Johnson explained that the sales spike was due to a pull-forward of demand to lock in incentives rather than a growing consumer interest. He added it wouldn't be irrational to investors to "sell news" and purchase again next year.

Tesla shares fell 3.4% during afternoon trading. Stocks have been rising recently, up 14% in the last year at Wednesday's closing. This is after Musk's pay package was proposed by the board.

Tesla and its competitors received government credits to use them in attractive leases. Tesla is now offering leases after the credits expire.

Lease prices are rising

Tesla offers a credit for its vehicles. Tesla's prices, excluding credit, remain unchanged.

The company announced on Thursday that it had delivered 497.099 vehicles in the three-month period ended September. This is up 7.4% compared to 462,890 vehicles a year ago, and far above the expectations of Wall Street, which was for 443,919 cars.

Model 3 compact sedans, as well as its most popular Model Y crossovers, accounted for 481,166 of the deliveries. The automaker will report its quarterly results on Tuesday, October 22.

According to Troy Teslike an independent Tesla researcher, the strong demand for the refreshed Model Y has helped boost sales in China.

In September, it began delivering the six seat Model Y L to China. This family-oriented variant is designed to boost demand in the largest EV market in the world.

Europe, on the other hand, was a weak point as competitors aggressively promoted plug in hybrids. Meanwhile, Chinese EV brands began gaining ground on a hyper-competitive marketplace.
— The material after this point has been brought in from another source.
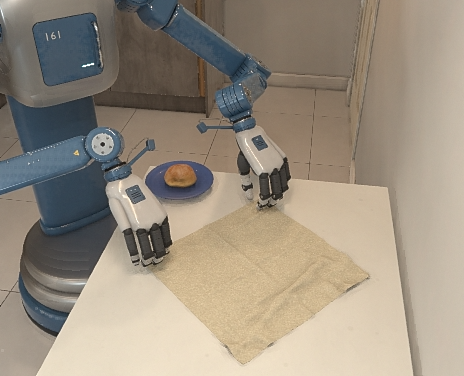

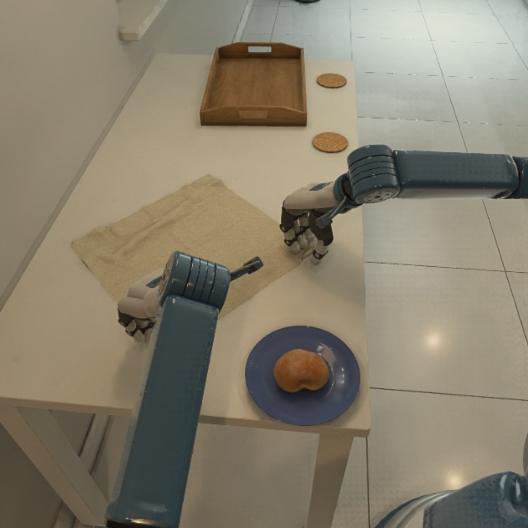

According to the Automobile Manufacturers' Association of the region, the company's European sales in August fell by 22.5% compared to a year ago, reducing its market share from 2.5% to just 1.5%.

Visible Alpha projects that Tesla will deliver 1.61 million vehicles in 2025, which is roughly 10% less than 2024. Tesla must deliver 389.498 vehicles during the December quarter in order to meet this projection.

Rivian, a smaller competitor, lowered its midpoint forecast for annual deliveries on Thursday, but exceeded estimates for quarter-end deliveries due to an increase in demand by buyers eager to take advantage tax credits.

MUSK AND TESLA

Musk's wealth is largely derived from his Tesla holdings. A recent rise in the stock price of the company helped him surpass the $500 billion mark Wednesday. This boosted his position as the richest person on the planet.

The board of directors has proposed that shareholders vote on a new award for the CEO. This could give Musk 12% ownership in the company worth up to $1 trillion if certain performance and valuation goals are met. These include delivering 20,000,000 vehicles within a 10 year period.

The billionaire has positioned Tesla as more of a technology company rather than an EV manufacturer by focusing on AI based self-driving system, robotaxis, and humanoid robotics.

Cheaper Models

Tesla has delayed the launch of the Model Y, a lower-cost variant, in the U.S. by several months. The plan is to eventually build the variants in China and Europe.

Tesla announced in June that the company had built "first builds" but that they would begin selling the vehicles in the fourth quarter, and increase production slower than expected.

Analysts say that Tesla's ability cushion a slowdown after the credit crunch will be heavily dependent on its push to lower-priced model.

Matt Britzman is a senior equity analyst at Hargreaves Lansdown and personally owns Tesla stock.

Sources told us earlier this year that the stripped-down model is intended to be about 20% cheaper to manufacture than the refreshed Model Y. It could scale up to around 250,000 units a month in the U.S.